Book Reviews

Book Review: Where Oceans Hide Their Dead

I was lucky enough to receive a copy of Where Oceans Hide Their Dead in exchange for an honest review. Oceans is the follow-up to The Tourist Trail, and like its predecessor, delivers on an engrossing eco-thriller that follows complex characters and spans continents.

Our three main characters are Robert, Tracy and Amy. Robert is our link to the previous book; without wanting to spoil The Tourist Trail all I’ll say is that he is now in Namibia, and is still motivated by the love he has for an animal rights activist named Noa. The Tourist Trail featured animal advocates and activists who fiercely protected penguins and whales; here, in Oceans, we have activists protecting seals. I suppose one doesn’t necessarily have to read The Tourist Trail before tackling Oceans, as most of the characters are new, but I highly recommend the book!

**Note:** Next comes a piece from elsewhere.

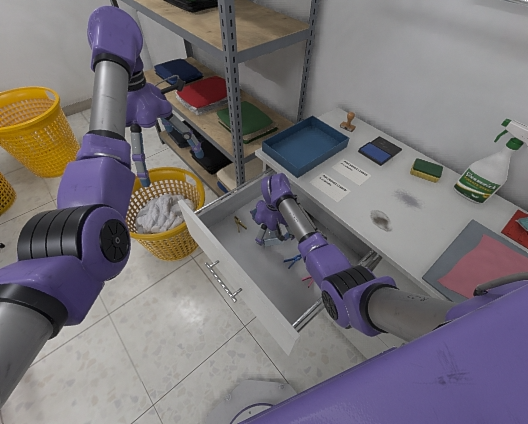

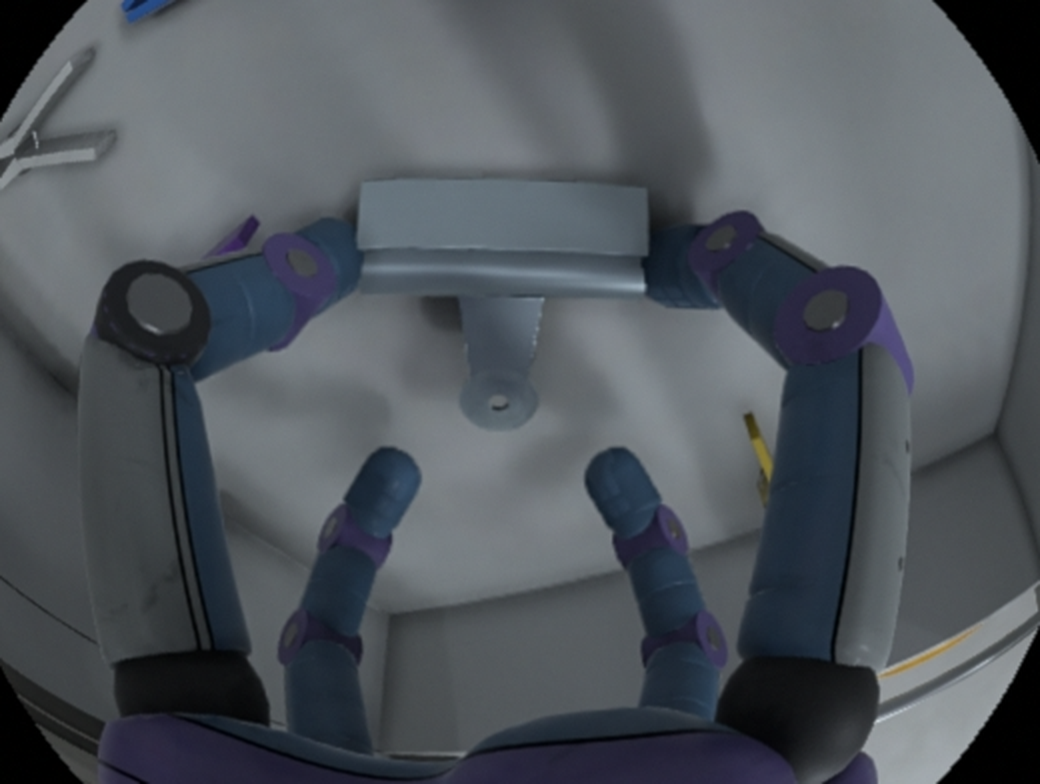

What I like about the characters is that each one is on a different journey. Robert wants answers, Tracy wants redemption, and Amy wants self-growth. Like The Tourist Trail, Where Oceans Hide Their Dead follows these three characters until they inevitably connect with each other. For those who didn’t read The Tourist Trail, Robert is a federal agent who had gone undercover as an animal rights activist and infiltrated a group called the Cetacean Defense Alliance. But the problem was that Robert found himself identifying with the group’s cause; and even more problematic, he found himself falling in love with one of them named Noa.

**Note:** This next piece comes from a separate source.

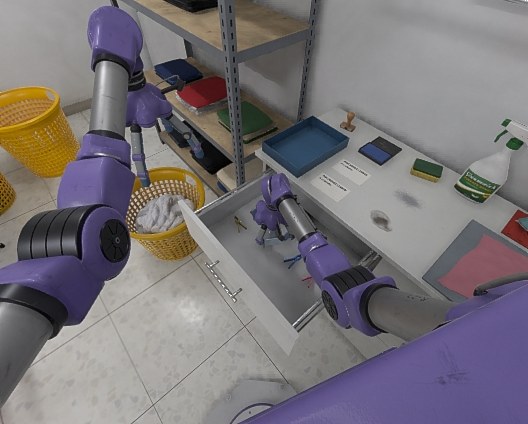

Now, in Where Oceans Hide Their Dead, Robert is no longer a federal agent. He ends up at a seal sanctuary in South Africa, where activists rehab injured seals and document the seal culling across the border in Namibia. We get to know the activists there, particularly the abrasive and guarded Syd, who Robert forms a complicated relationship with. As before, when he had to hide his true identity in order to infiltrate the activist group on the anti-whaling ship, Robert has to lie about himself and his true motives in order to obtain any information he can about Noa.

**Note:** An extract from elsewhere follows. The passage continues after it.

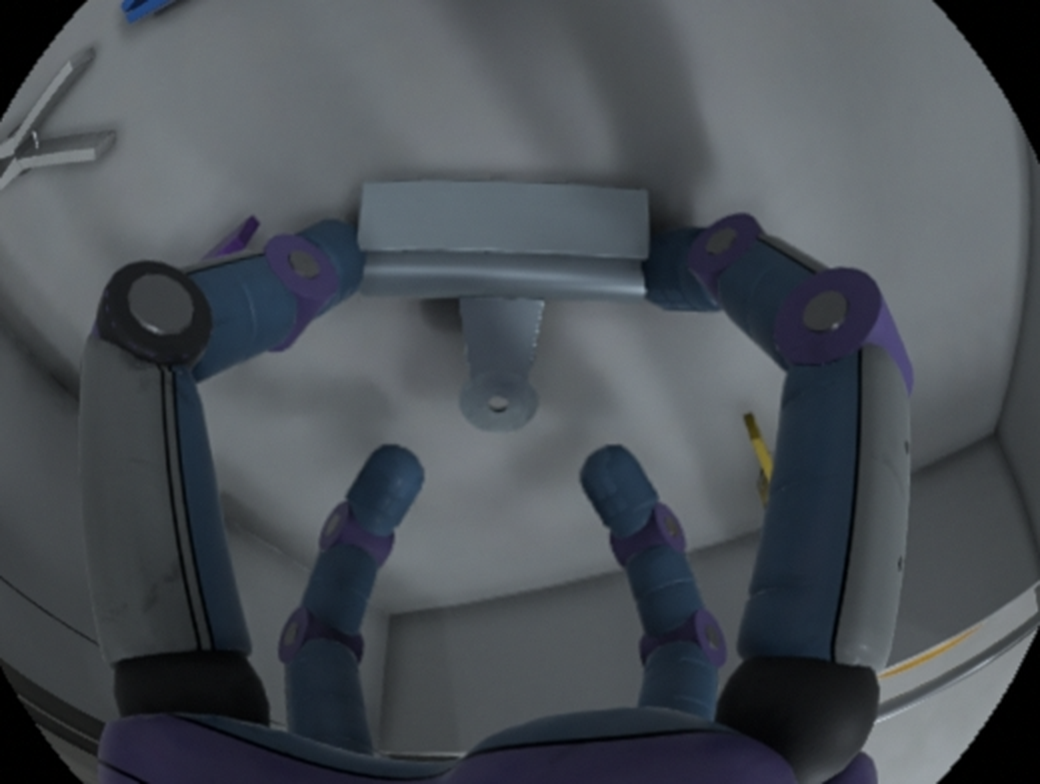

“These people have different priorities, putting animals ahead of humans. That’s what Gordon [his former boss] had said: These people. As if they were another species altogether. […] And now he is trying again. Placing animals ahead of people, placing Noa ahead of everything, to become, with a lot of persistence and a little luck, one of these people.”

Robert finds himself, once again, passionate about the animal rights cause. So much so that he has a violent confrontation with one of the men culling seals. The plot twists and turns to bring Robert from Africa to Australia on a new mission he’s not in a position to turn down: Find an animal rights activist named Neil Cameron.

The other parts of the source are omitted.